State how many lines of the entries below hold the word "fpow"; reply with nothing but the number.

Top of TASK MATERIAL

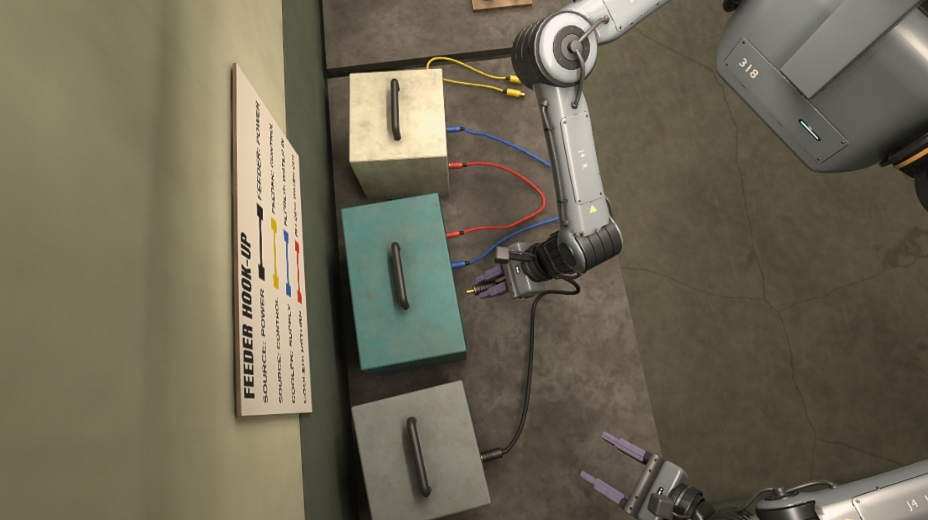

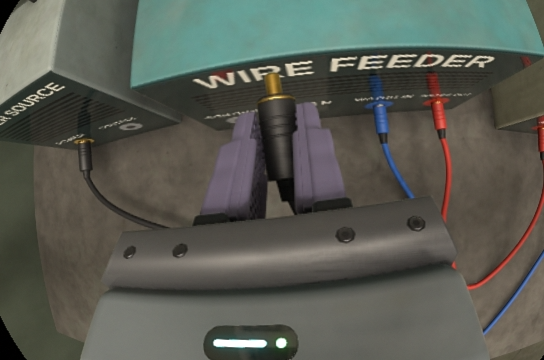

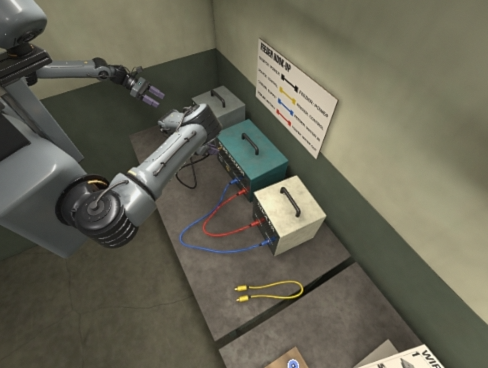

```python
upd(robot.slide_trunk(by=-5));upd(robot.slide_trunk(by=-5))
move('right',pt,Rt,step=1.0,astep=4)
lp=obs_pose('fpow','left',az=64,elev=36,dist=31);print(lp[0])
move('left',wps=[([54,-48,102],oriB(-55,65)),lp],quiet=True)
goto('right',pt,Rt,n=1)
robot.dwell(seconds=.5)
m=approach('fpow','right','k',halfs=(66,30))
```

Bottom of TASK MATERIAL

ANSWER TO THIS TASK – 2